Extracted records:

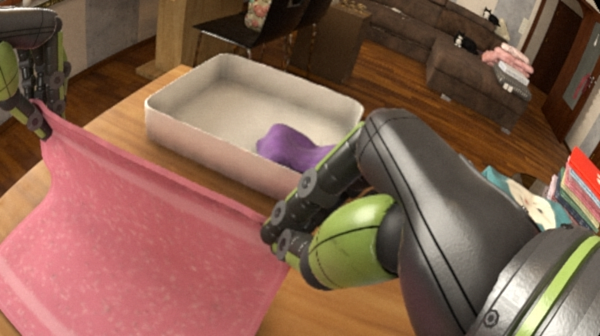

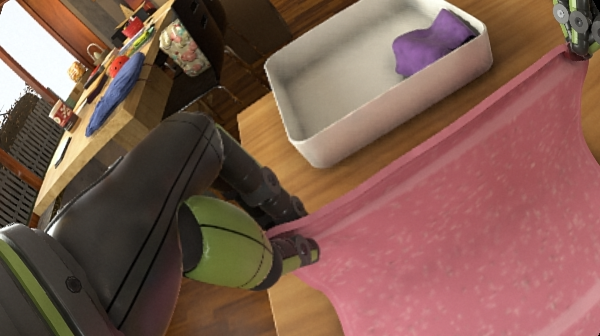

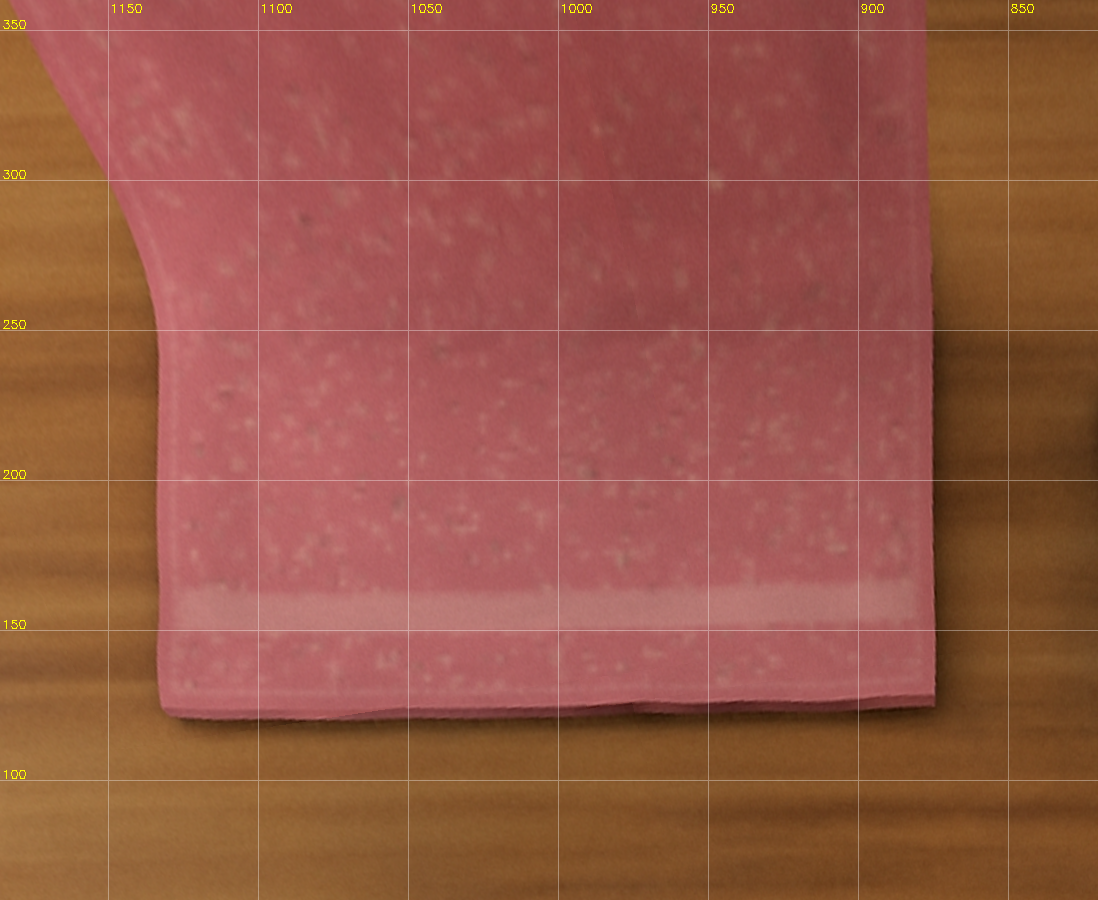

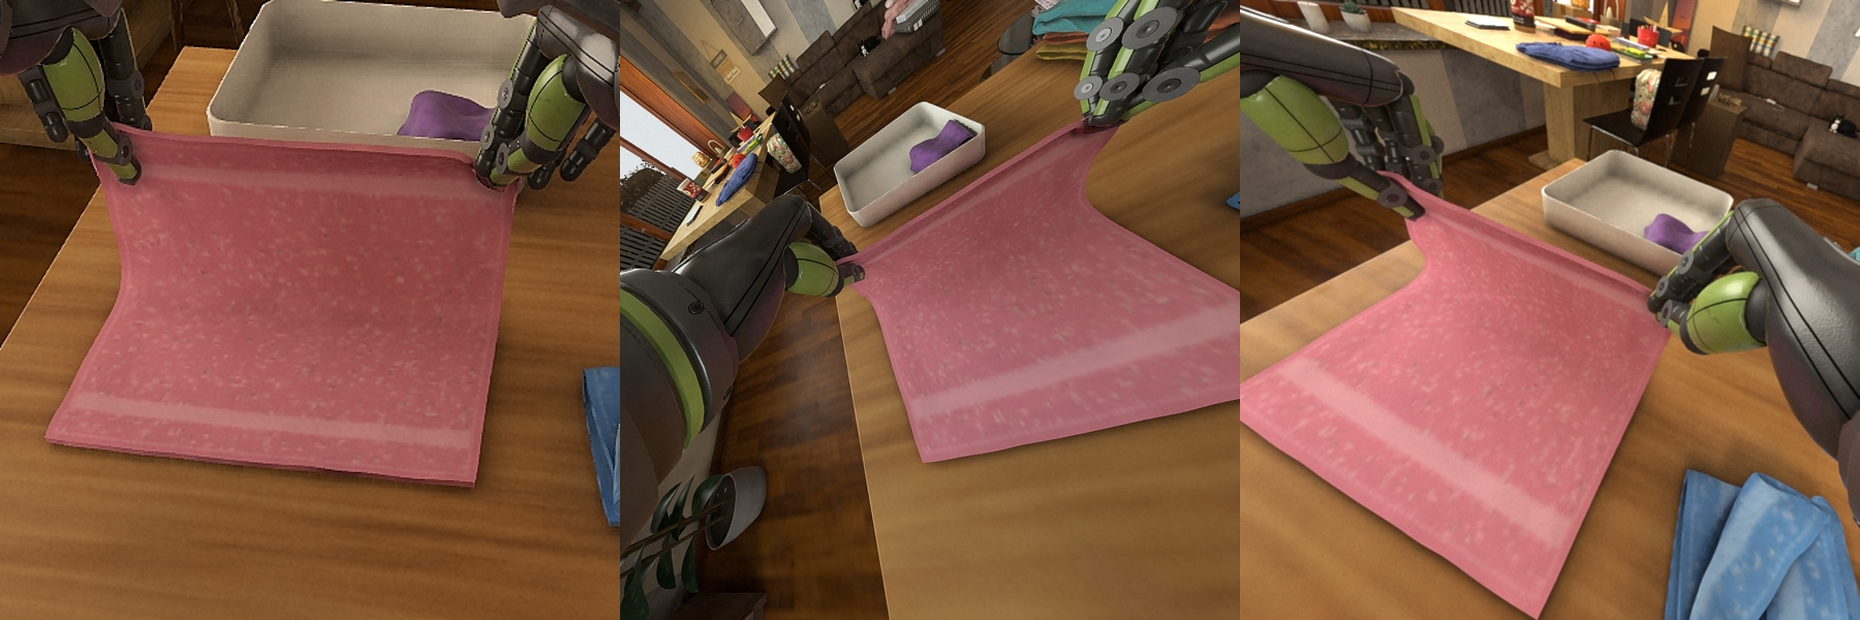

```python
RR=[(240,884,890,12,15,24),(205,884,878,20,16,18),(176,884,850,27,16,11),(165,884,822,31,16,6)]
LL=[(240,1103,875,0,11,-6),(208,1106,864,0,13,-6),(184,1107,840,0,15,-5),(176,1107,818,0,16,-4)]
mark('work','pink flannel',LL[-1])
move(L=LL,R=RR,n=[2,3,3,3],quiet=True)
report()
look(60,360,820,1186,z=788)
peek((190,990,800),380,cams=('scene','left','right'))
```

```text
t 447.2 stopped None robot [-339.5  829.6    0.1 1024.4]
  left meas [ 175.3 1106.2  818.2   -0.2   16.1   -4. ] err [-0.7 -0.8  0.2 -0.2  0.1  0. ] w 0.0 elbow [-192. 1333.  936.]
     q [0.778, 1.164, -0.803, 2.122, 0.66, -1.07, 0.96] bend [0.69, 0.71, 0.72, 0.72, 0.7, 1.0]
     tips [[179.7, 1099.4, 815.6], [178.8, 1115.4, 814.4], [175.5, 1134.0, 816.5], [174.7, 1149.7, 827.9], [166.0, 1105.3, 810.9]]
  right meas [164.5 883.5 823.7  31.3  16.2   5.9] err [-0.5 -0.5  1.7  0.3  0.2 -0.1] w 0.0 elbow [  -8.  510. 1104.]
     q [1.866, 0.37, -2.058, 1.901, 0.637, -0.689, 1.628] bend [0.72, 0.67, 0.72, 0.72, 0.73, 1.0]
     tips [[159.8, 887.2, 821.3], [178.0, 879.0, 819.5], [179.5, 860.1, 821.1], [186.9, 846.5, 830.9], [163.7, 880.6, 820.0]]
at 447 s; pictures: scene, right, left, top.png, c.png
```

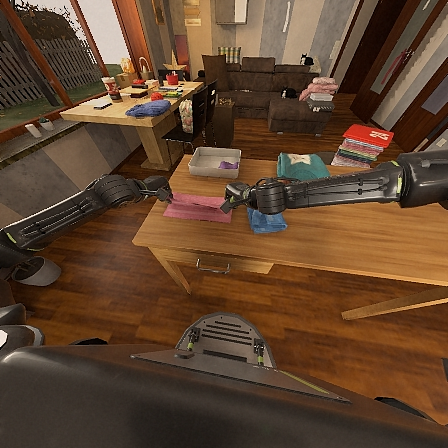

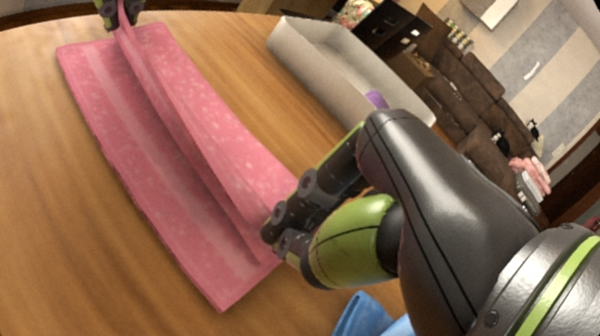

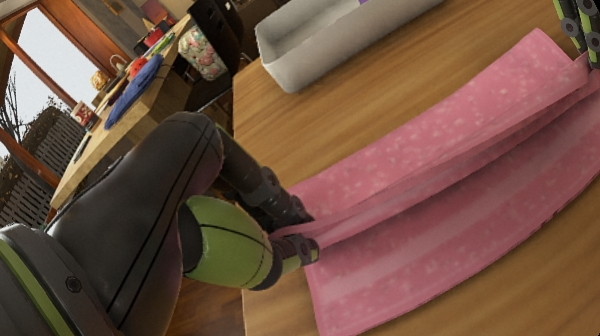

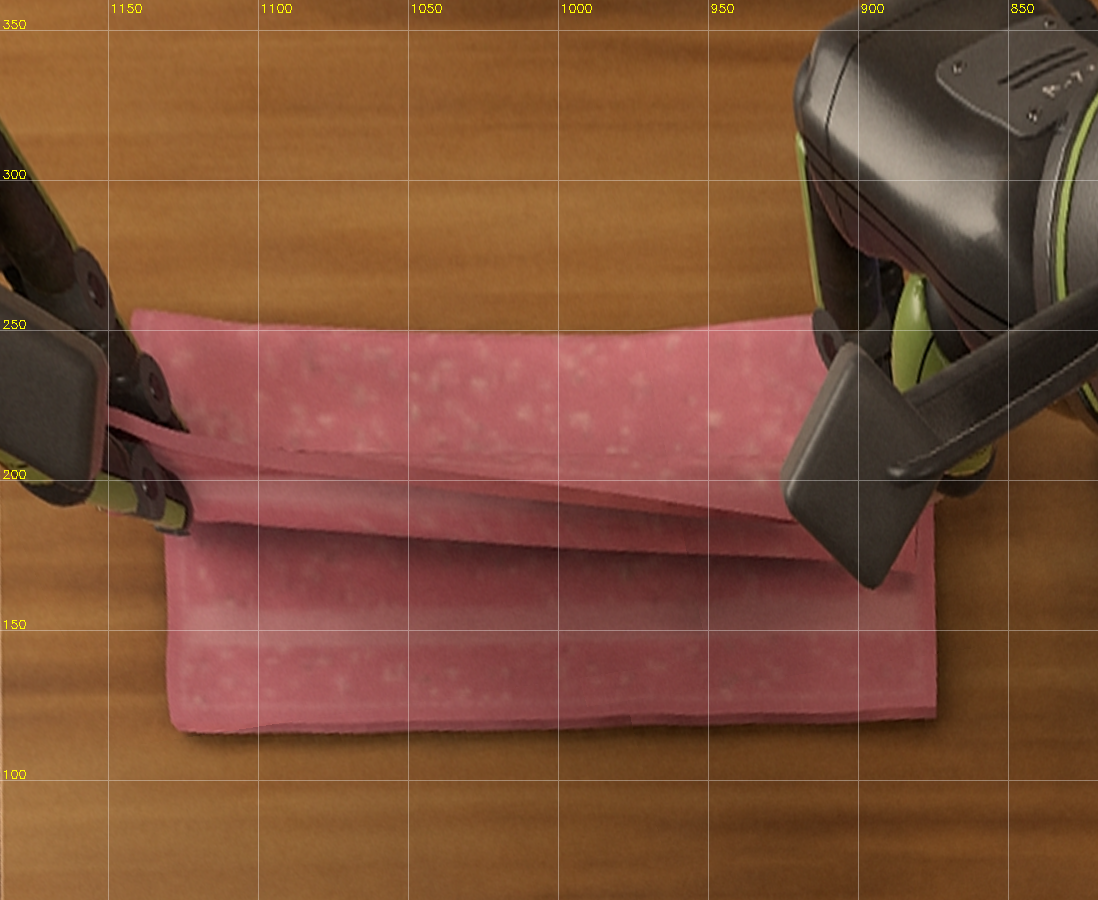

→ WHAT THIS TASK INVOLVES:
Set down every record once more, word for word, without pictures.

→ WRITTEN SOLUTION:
```python
RR=[(240,884,890,12,15,24),(205,884,878,20,16,18),(176,884,850,27,16,11),(165,884,822,31,16,6)]
LL=[(240,1103,875,0,11,-6),(208,1106,864,0,13,-6),(184,1107,840,0,15,-5),(176,1107,818,0,16,-4)]
mark('work','pink flannel',LL[-1])
move(L=LL,R=RR,n=[2,3,3,3],quiet=True)
report()
look(60,360,820,1186,z=788)
peek((190,990,800),380,cams=('scene','left','right'))
```

```text
t 447.2 stopped None robot [-339.5  829.6    0.1 1024.4]
  left meas [ 175.3 1106.2  818.2   -0.2   16.1   -4. ] err [-0.7 -0.8  0.2 -0.2  0.1  0. ] w 0.0 elbow [-192. 1333.  936.]
     q [0.778, 1.164, -0.803, 2.122, 0.66, -1.07, 0.96] bend [0.69, 0.71, 0.72, 0.72, 0.7, 1.0]
     tips [[179.7, 1099.4, 815.6], [178.8, 1115.4, 814.4], [175.5, 1134.0, 816.5], [174.7, 1149.7, 827.9], [166.0, 1105.3, 810.9]]
  right meas [164.5 883.5 823.7  31.3  16.2   5.9] err [-0.5 -0.5  1.7  0.3  0.2 -0.1] w 0.0 elbow [  -8.  510. 1104.]
     q [1.866, 0.37, -2.058, 1.901, 0.637, -0.689, 1.628] bend [0.72, 0.67, 0.72, 0.72, 0.73, 1.0]
     tips [[159.8, 887.2, 821.3], [178.0, 879.0, 819.5], [179.5, 860.1, 821.1], [186.9, 846.5, 830.9], [163.7, 880.6, 820.0]]
at 447 s; pictures: scene, right, left, top.png, c.png
```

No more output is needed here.